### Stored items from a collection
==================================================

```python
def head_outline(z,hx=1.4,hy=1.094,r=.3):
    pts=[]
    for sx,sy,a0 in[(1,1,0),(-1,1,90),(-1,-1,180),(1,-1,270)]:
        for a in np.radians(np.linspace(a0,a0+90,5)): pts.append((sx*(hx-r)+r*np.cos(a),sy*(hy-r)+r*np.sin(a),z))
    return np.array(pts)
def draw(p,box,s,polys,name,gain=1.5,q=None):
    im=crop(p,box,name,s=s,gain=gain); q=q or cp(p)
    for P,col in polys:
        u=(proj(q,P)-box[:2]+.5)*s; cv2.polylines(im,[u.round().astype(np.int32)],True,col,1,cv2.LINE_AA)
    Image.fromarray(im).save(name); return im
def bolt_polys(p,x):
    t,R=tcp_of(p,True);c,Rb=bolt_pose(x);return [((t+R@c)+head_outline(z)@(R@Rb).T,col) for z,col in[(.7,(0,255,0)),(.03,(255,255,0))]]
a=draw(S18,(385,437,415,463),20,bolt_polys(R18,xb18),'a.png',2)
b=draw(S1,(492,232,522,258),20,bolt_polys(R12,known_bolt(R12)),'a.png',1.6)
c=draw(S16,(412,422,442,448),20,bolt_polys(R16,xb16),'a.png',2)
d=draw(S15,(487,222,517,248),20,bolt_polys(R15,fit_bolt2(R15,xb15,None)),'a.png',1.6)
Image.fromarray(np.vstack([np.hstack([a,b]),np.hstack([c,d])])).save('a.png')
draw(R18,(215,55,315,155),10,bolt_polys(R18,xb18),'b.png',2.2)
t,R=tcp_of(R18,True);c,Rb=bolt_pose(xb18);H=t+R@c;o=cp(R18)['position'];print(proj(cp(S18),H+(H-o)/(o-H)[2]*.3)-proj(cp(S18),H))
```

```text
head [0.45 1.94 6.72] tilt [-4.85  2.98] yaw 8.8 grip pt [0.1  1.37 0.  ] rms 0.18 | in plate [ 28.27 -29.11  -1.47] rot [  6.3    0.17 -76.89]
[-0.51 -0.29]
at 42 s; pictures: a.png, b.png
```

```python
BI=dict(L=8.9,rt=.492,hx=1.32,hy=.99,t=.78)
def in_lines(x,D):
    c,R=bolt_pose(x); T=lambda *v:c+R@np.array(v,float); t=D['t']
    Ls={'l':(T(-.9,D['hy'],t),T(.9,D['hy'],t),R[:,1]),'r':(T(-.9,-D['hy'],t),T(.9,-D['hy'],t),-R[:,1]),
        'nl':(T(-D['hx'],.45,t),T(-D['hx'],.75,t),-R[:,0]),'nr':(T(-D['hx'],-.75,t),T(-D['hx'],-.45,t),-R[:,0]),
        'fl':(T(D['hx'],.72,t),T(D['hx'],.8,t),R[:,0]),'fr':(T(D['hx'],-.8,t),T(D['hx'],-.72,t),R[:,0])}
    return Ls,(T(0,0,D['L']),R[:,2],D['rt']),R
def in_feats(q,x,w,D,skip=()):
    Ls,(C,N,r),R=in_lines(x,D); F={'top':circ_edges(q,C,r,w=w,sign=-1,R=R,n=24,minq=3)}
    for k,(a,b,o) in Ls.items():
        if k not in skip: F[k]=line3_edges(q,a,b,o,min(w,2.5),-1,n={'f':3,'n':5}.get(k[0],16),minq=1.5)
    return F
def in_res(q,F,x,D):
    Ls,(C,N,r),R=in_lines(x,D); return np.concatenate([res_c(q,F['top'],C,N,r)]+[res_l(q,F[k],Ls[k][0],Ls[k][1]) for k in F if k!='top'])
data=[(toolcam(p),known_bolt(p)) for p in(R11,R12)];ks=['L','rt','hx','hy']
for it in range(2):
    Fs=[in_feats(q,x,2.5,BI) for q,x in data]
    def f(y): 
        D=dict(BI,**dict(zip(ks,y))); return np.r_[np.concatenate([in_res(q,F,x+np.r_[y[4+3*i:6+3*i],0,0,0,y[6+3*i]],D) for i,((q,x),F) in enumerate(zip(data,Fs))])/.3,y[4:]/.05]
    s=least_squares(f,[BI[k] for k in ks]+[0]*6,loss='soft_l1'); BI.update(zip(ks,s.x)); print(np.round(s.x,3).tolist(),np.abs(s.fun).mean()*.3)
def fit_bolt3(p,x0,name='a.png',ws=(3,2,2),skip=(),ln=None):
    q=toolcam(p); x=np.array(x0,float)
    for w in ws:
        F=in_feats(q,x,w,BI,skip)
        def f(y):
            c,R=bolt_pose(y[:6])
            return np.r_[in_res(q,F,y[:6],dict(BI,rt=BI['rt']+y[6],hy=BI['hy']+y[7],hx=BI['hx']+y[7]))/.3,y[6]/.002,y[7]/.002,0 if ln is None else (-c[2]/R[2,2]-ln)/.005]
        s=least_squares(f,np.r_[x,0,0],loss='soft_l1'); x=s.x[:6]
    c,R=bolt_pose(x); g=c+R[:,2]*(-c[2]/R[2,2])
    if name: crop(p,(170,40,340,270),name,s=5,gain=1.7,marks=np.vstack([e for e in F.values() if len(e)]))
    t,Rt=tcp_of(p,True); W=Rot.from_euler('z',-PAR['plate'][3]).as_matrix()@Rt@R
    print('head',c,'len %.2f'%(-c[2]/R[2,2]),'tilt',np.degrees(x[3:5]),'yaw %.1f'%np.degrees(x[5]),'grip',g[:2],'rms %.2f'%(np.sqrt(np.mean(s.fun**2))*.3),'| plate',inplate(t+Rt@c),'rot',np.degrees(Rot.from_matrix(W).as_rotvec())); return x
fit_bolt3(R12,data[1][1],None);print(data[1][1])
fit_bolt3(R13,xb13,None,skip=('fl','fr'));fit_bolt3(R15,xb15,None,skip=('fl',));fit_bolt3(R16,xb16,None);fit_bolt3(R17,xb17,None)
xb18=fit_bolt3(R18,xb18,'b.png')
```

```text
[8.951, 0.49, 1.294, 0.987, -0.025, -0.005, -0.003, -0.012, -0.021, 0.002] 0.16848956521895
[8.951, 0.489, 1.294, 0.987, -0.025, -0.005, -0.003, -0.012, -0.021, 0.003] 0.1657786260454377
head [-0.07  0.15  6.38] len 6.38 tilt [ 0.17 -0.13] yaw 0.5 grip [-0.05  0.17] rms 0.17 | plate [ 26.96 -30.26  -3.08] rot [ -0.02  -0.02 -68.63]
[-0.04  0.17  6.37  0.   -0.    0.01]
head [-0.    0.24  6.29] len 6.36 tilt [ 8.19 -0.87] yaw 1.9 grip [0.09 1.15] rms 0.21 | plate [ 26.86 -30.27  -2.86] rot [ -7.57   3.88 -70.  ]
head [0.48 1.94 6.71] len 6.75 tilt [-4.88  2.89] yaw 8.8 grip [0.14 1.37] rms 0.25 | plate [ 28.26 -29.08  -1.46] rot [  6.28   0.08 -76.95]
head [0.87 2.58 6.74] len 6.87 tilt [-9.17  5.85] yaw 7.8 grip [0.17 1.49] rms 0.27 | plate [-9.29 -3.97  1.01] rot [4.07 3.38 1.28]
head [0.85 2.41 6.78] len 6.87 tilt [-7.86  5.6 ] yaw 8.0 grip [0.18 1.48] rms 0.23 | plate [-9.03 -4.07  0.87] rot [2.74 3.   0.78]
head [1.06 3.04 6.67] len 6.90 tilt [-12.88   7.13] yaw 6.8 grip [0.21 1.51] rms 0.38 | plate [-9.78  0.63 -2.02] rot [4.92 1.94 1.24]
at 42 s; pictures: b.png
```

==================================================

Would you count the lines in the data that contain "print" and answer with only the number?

4